CourtDistrict Court, D. Oregon
DecidedFebruary 5, 2026
Docket6:24-cv-00990
StatusUnknown

This text of CLF 007, an individual; CLF 008, an individual v. COOPERSURGICAL, INC. v. EMBRYOTECH LABORATORIES INC., A Hamilton Thorne Company, a Delaware corporation; and HAMILTON THORNE LTD., a Canadian corporation (CLF 007, an individual; CLF 008, an individual v. COOPERSURGICAL, INC. v. EMBRYOTECH LABORATORIES INC., A Hamilton Thorne Company, a Delaware corporation; and HAMILTON THORNE LTD., a Canadian corporation) is published on Counsel Stack Legal Research, covering District Court, D. Oregon primary law. Counsel Stack provides free access to over 12 million legal documents including statutes, case law, regulations, and constitutions.

Bluebook
CLF 007, an individual; CLF 008, an individual v. COOPERSURGICAL, INC. v. EMBRYOTECH LABORATORIES INC., A Hamilton Thorne Company, a Delaware corporation; and HAMILTON THORNE LTD., a Canadian corporation, (D. Or. 2026).

Opinion

IN THE UNITED STATES DISTRICT COURT FOR THE DISTRICT OF OREGON EUGENE DIVISION

CLF 007, an individual; Civ. No. 6:24-cv-00990-AA CLF 008, an individual, OPINION & ORDER Plaintiffs, v. COOPERSURGICAL, INC. Defendant, v. EMBRYOTECH LABORATORIES INC., A Hamilton Thorne Company, a Delaware corporation; and HAMILTON THORNE LTD., a Canadian corporation, Third-Party Defendants. _______________________________________ AIKEN, District Judge: Before the Court are Motions to Dismiss, ECF Nos. 57 and 59, filed by Third- Party Defendants Embroytech Laboratories Inc. (“Embryotech”) and Hamilton Thorne LTD (“Hamilton Thorne”) against Third-Party Plaintiff CooperSurgical, Inc. (“CooperSurgical”).

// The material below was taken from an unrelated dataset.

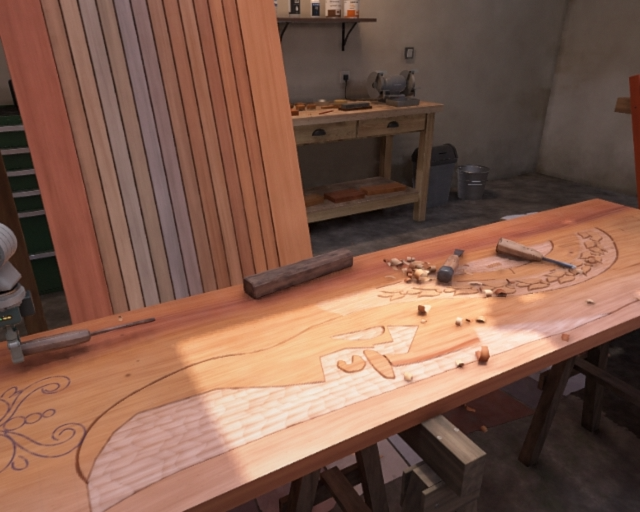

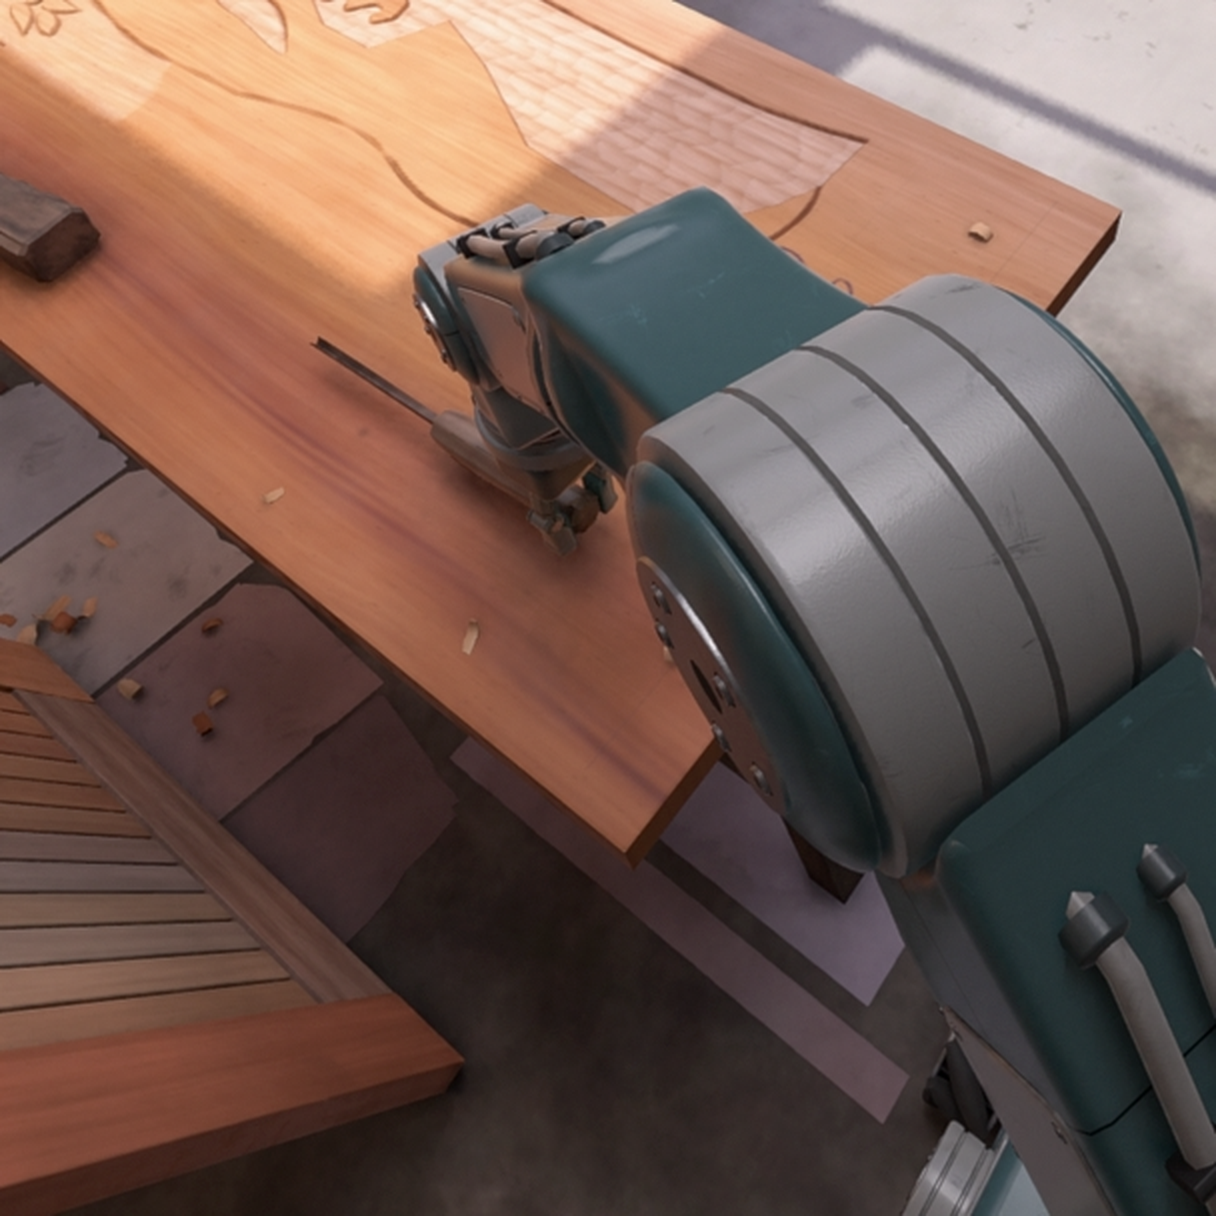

See Third-Party Compl., ECF No. 46. For the reasons explained below, the Court GRANTS Third-Party Defendants’ Motions, ECF Nos. 57 and 59. PROCEDURAL HISTORY In November 2023, Plaintiffs CLF 007 and CLF 008, a married couple who reside in Oregon, underwent an in vitro fertilization (“IVF”) procedure in Oregon.

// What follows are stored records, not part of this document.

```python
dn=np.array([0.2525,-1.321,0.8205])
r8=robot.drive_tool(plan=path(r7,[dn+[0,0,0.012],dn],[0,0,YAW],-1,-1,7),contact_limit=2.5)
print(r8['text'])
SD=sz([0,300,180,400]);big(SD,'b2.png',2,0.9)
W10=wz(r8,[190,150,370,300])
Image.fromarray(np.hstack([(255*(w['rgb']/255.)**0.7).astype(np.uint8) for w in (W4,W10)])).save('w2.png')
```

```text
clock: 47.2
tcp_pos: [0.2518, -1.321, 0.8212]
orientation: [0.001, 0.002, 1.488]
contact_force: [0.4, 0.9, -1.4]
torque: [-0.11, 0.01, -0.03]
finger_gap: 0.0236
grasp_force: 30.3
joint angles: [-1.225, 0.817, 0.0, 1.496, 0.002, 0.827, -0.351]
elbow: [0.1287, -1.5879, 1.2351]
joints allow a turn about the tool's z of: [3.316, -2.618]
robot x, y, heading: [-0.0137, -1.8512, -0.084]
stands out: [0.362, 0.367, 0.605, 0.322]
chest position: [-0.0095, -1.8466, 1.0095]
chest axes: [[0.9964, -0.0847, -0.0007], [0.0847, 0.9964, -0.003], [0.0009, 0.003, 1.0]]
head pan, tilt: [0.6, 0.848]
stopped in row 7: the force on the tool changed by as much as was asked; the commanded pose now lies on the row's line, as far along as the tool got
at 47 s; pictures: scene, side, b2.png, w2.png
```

Compl. ¶¶ 9, 10, 18, 45, 46, ECF No. 1. During that procedure Plaintiffs’ fifteen fertilized eggs were placed in an embryo culture media that had been manufactured and distributed to Oregon fertility clinics by Defendant CooperSurgical and which was later found to be deficient in magnesium. Id. ¶¶ 51, 59–62. Plaintiffs’ fertilized embryos were damaged or destroyed. Id. ¶¶ 45–51, 85, 86. Plaintiffs allege that the defective culture media was responsible. Id. ¶¶ 2, 51. On June 24, 2024, Plaintiffs filed suit against CooperSurgical, alleging strict

products liability, negligence, gross negligence, negligent failure to recall, and unjust enrichment claims. See Compl; Opinion & Order, ECF No. 36. On May 8, 2025, CooperSurgical filed a third-party complaint against Embryotech and parent company Hamilton Thorne (“Third-Party Defendants”) seeking Indemnification (First Claim), and Contribution under ORS 31.600 and 31.800 (Second Claim). See Third-Party Compl.

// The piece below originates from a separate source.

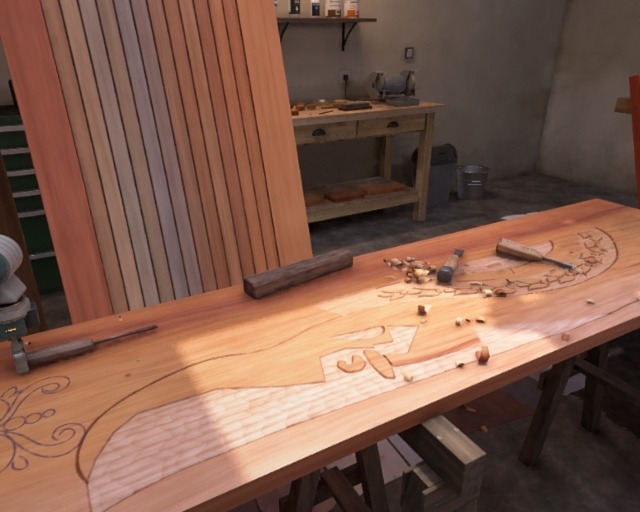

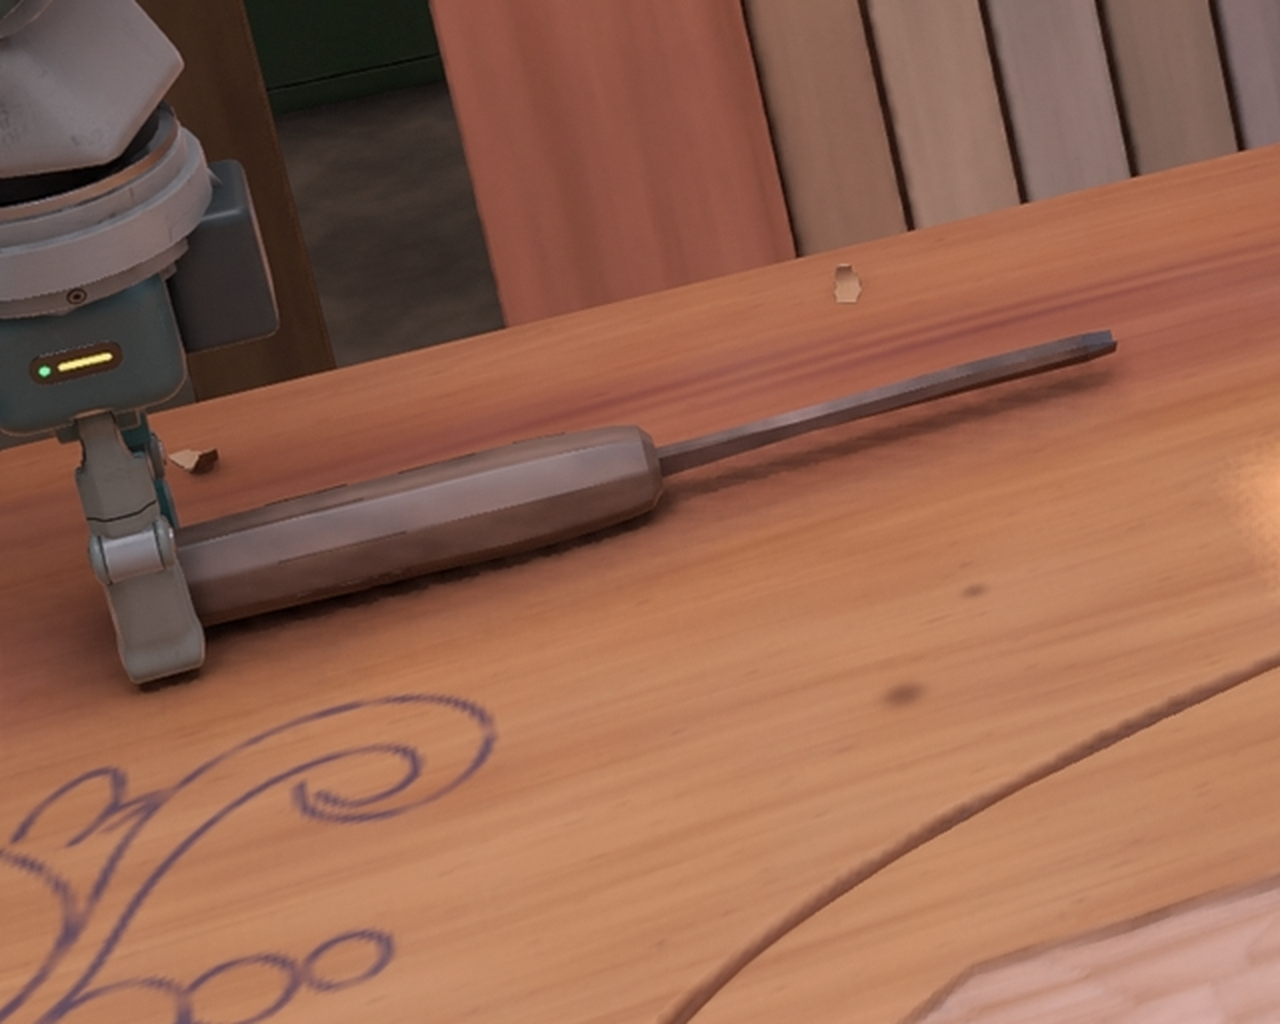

BACKGROUND CooperSurgical is incorporated in Delaware with its principal place of business in Connecticut. Third-Party Compl. ¶ 4. Embryotech is incorporated in Delaware corporation with its principal place of business in Massachusetts. Id. ¶ 5. Hamilton Thorne is a Canadian corporation with its principal place of business in Massachusetts. Id. ¶ 6. Hamiton Thorne is the parent company of subsidiary Embryotech. HT Mot. at 1, ECF No. 57. “Embryotech is a laboratory that provides services to the assisted reproductive technologies industry, holding itself out to the general public as an ISO certified laboratory that provides the ‘latest quality control assays.”’ Third-Party Comp. ¶ 15.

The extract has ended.